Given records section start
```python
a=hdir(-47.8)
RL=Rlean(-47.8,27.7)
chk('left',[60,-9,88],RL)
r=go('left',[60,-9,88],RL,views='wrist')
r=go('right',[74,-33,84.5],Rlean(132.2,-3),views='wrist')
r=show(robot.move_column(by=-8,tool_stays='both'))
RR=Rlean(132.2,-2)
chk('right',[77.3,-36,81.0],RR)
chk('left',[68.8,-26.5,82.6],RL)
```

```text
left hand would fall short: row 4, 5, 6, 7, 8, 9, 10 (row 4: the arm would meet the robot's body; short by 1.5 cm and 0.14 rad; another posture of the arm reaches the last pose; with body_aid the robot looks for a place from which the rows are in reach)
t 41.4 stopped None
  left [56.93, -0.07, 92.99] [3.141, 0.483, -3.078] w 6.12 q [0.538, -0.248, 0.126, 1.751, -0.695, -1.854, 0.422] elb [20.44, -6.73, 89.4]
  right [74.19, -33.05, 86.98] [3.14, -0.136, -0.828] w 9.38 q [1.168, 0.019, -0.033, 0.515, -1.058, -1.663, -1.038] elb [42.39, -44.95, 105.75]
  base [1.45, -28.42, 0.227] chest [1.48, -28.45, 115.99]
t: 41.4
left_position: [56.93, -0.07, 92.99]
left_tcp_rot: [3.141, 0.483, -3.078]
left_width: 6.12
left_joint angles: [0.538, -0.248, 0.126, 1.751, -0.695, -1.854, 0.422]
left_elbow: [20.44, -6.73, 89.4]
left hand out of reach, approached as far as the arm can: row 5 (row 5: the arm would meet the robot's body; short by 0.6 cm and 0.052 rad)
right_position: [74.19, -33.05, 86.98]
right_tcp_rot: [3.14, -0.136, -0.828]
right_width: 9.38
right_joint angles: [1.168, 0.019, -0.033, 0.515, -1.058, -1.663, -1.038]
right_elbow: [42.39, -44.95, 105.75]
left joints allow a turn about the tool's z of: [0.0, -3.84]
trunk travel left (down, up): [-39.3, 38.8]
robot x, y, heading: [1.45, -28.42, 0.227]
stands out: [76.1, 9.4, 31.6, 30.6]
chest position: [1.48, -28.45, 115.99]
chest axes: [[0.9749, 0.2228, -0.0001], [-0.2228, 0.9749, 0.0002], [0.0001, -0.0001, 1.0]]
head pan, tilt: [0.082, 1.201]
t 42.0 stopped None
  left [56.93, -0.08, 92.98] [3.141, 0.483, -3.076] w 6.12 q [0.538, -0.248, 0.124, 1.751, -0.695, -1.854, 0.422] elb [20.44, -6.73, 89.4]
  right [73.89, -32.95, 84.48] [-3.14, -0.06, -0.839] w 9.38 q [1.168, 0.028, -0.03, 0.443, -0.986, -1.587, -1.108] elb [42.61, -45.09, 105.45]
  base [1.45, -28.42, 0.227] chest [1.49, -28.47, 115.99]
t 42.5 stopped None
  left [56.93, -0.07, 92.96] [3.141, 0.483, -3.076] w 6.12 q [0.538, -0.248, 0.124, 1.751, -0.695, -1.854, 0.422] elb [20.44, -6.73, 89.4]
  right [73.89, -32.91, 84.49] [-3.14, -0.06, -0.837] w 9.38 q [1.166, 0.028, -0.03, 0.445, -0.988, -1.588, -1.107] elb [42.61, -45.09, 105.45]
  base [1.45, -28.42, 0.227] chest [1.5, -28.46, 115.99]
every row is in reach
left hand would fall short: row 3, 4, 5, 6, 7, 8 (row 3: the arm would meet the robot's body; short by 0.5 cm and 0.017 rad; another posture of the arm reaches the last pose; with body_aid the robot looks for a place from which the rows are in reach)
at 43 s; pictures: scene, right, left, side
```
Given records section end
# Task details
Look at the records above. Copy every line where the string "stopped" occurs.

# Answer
t 41.4 stopped None
t 42.0 stopped None
t 42.5 stopped None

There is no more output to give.